Movimento Trieste Libera

UN SACRIFICIO MAI DIMENTICATO

Depuratore

L’8 ottobre del 2001 terminavano le vite di due giovani triestini, Paolo Sardo e Stefano Miniussi. Due operai addetti alla manutenzione del depuratore di Servola.

La loro storia è quella di un tragico sacrificio che aveva fatto emergere una vergognosa vicenda nascosta del sistema di malaffare dominante a Trieste: il principale impianto di depurazione delle acque reflue di Trieste era stato collaudato ed era entrato in servizio senza una parte essenziale per il trattamento delle acque. Mancava lo stadio di depurazione biologico che unito all’assenza del trattamento terziario di affinamento e denitrificazione rendeva l’impianto assolutamente inadeguato e inefficiente.

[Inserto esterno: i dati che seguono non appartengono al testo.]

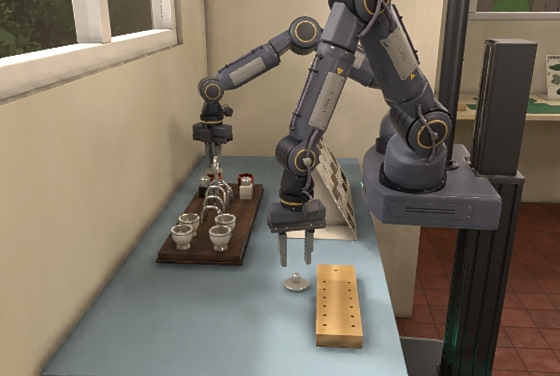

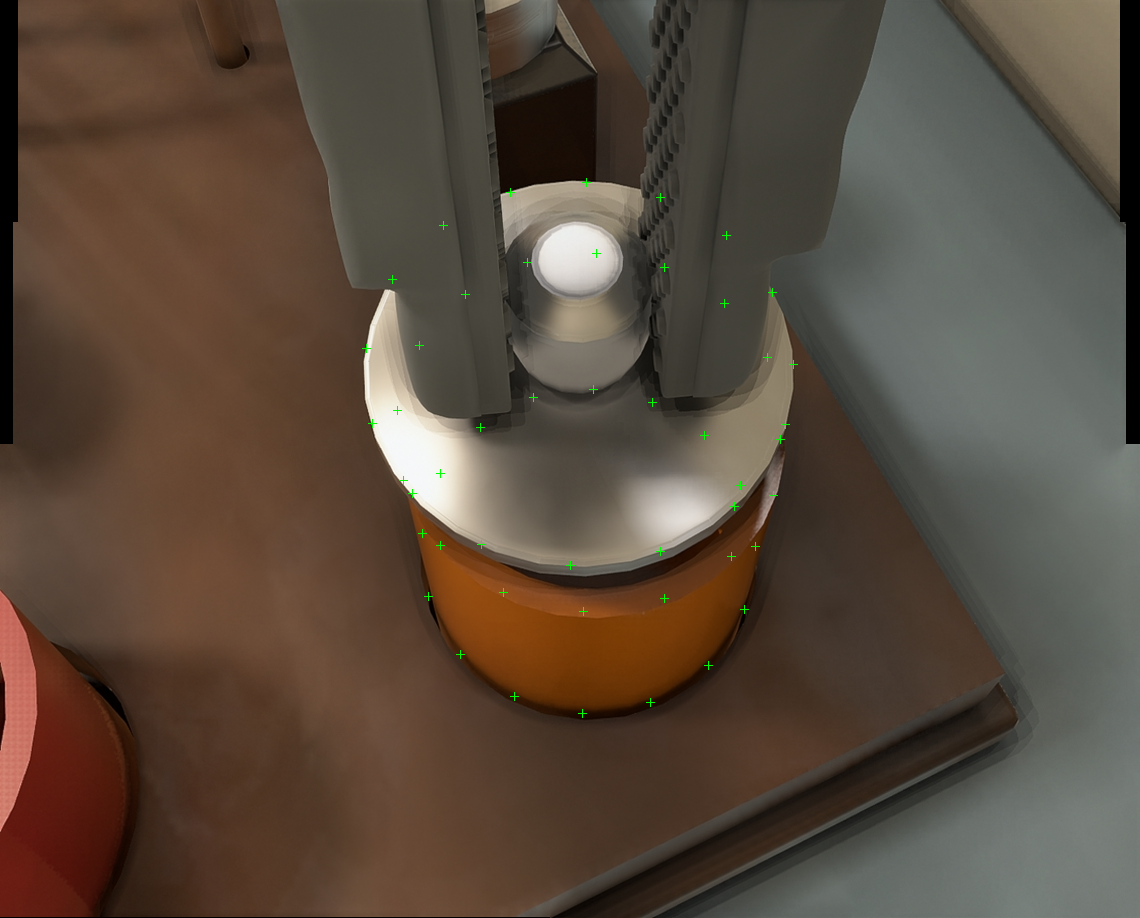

In pratica anziché immettere a mare acque depurate scaricava continuamente liquami con sostanze organiche in sospensione. E la conseguenza di questa errata progettazione rendeva anche più pericolosa la manutenzione dell’impianto per gli operai che scendendo nelle vasche di decantazione potevano incappare nelle pericolose sacche di gas che si sprigionavano dai processi di decomposizione. Come capitato appunto a Paolo Sardo e Stefano Miniussi.

Il più grande e costoso depuratore di Trieste era un bluff coperto da una accurata rete disinformativa che per anni aveva fatto credere che il nuovo impianto fosse un gioiello tecnologico che garantiva la salute e l’ambiente, mentre in realtà, come dimostrato dal tragico incidente costato la vita ai due operai, si era permesso, addirittura autorizzato, un inquinamento che era andato ad intaccare l’intero delicato ecosistema del Golfo di Trieste, danneggiando anche Slovenia e Croazia. Le pesanti responsabilità coinvolgevano in toto l’amministrazione comunale di Trieste, la società ACEGAS che gestiva l’impianto per conto del Comune, e tutti gli organi di controllo che avevano eluso le proprie responsabilità.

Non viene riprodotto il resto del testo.